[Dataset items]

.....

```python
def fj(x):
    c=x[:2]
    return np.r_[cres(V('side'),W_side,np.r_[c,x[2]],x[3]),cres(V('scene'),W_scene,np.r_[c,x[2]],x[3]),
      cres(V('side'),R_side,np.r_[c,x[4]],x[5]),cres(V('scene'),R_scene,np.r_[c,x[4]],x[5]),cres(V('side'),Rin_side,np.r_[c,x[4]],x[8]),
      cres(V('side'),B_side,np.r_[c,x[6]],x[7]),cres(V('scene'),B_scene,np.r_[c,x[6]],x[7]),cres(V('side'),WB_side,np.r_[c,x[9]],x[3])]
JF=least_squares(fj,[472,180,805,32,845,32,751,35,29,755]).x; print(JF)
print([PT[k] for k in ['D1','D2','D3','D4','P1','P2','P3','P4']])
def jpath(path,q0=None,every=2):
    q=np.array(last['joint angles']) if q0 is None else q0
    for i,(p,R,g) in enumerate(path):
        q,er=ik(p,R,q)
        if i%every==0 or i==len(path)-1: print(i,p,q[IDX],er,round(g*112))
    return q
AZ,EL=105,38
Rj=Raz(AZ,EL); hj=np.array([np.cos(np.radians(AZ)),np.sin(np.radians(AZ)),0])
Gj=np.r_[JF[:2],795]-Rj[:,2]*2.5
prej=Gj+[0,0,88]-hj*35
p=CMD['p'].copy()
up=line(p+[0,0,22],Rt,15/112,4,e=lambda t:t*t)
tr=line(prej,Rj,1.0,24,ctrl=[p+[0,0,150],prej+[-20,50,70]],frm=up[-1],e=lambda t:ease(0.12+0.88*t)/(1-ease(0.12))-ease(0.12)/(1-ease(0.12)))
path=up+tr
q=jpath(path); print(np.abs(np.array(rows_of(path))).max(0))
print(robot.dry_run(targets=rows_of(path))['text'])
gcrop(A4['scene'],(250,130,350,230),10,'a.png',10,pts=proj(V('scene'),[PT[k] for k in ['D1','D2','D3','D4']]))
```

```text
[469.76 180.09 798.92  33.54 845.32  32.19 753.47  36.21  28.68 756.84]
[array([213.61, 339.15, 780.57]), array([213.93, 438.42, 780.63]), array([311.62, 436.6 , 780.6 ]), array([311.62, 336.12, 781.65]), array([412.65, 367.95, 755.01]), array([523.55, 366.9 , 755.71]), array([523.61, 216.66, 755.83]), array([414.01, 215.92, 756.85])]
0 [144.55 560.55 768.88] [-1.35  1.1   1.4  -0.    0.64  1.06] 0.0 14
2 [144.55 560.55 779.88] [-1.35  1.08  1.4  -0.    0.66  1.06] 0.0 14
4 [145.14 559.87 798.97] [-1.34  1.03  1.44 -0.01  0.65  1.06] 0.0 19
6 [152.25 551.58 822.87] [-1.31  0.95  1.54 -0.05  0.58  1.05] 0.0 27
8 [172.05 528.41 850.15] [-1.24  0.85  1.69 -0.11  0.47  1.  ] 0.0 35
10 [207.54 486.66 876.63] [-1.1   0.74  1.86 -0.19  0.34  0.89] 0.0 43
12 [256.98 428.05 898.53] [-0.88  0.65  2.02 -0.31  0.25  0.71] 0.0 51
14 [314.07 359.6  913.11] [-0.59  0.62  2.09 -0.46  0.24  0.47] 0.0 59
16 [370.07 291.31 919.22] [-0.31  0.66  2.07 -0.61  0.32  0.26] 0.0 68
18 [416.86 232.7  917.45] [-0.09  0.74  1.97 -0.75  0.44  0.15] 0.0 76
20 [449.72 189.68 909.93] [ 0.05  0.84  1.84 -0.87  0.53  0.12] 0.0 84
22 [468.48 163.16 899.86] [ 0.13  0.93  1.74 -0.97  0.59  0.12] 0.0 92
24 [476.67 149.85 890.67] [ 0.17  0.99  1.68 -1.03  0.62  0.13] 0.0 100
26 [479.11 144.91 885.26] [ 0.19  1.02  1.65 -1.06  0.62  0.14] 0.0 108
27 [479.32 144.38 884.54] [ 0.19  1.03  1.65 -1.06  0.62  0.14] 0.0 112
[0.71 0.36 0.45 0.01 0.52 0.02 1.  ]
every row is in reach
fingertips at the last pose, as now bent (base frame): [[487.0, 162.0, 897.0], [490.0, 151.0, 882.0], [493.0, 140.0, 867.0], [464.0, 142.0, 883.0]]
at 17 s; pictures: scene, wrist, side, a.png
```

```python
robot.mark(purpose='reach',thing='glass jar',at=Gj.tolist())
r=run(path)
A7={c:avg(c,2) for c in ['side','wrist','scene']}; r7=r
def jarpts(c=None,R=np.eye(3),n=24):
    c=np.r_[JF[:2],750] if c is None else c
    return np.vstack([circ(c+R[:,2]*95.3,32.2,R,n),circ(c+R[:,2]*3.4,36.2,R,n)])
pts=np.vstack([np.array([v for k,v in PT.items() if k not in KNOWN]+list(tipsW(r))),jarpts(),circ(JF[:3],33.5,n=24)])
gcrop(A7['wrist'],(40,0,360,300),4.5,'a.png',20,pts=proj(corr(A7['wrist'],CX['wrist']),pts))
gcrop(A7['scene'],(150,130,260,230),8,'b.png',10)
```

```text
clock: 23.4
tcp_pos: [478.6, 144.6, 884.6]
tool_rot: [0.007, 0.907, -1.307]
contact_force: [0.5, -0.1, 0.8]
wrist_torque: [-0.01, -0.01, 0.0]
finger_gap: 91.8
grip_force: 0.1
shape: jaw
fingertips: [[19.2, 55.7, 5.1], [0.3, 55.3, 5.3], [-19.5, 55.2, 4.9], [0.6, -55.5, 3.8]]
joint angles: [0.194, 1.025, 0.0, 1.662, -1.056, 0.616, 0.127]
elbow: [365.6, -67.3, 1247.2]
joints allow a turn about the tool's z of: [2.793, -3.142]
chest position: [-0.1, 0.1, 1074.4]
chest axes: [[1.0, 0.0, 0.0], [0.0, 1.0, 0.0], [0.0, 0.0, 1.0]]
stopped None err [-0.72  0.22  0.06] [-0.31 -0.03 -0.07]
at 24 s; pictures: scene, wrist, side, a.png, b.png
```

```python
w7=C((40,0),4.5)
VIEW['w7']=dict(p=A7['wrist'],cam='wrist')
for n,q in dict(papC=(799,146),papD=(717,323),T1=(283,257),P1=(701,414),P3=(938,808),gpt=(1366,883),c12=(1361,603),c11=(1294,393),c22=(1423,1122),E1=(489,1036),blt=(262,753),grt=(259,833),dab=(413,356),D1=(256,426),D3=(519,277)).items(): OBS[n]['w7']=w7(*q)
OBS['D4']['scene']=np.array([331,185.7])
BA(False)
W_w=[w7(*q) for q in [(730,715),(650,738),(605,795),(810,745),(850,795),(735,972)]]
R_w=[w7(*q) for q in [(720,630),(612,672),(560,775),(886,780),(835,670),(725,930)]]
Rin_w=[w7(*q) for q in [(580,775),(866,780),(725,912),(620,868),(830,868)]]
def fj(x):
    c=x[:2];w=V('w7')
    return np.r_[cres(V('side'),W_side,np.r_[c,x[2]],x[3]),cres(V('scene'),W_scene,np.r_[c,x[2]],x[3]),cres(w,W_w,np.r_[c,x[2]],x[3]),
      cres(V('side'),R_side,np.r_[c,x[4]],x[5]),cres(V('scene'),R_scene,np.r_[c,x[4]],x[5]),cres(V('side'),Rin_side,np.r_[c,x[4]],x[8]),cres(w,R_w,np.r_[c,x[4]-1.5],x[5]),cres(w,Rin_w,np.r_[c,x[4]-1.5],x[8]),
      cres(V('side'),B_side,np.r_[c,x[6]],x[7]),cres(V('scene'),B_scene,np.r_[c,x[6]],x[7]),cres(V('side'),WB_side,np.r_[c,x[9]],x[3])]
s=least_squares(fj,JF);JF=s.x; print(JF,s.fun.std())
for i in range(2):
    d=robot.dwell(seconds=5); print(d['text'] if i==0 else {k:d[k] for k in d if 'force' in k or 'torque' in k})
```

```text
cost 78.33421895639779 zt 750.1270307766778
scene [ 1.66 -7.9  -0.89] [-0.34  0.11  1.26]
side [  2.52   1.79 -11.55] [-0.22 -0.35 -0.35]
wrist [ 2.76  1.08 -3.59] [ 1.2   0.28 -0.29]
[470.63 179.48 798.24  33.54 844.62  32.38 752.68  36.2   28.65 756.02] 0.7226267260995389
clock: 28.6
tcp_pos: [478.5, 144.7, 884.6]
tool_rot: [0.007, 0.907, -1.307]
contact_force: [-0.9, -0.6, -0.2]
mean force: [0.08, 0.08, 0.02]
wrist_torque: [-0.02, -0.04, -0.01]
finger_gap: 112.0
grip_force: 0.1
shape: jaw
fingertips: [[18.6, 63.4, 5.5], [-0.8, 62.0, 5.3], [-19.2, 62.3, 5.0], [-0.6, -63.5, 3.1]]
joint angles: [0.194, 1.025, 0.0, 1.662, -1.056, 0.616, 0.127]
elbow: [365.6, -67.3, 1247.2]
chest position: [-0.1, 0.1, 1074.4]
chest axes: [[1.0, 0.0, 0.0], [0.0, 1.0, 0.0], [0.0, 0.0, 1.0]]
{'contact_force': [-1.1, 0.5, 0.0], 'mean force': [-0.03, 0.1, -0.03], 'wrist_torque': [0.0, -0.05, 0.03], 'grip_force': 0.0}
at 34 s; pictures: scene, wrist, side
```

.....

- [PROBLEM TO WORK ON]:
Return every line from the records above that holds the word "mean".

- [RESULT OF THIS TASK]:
mean force: [0.08, 0.08, 0.02]
{'contact_force': [-1.1, 0.5, 0.0], 'mean force': [-0.03, 0.1, -0.03], 'wrist_torque': [0.0, -0.05, 0.03], 'grip_force': 0.0}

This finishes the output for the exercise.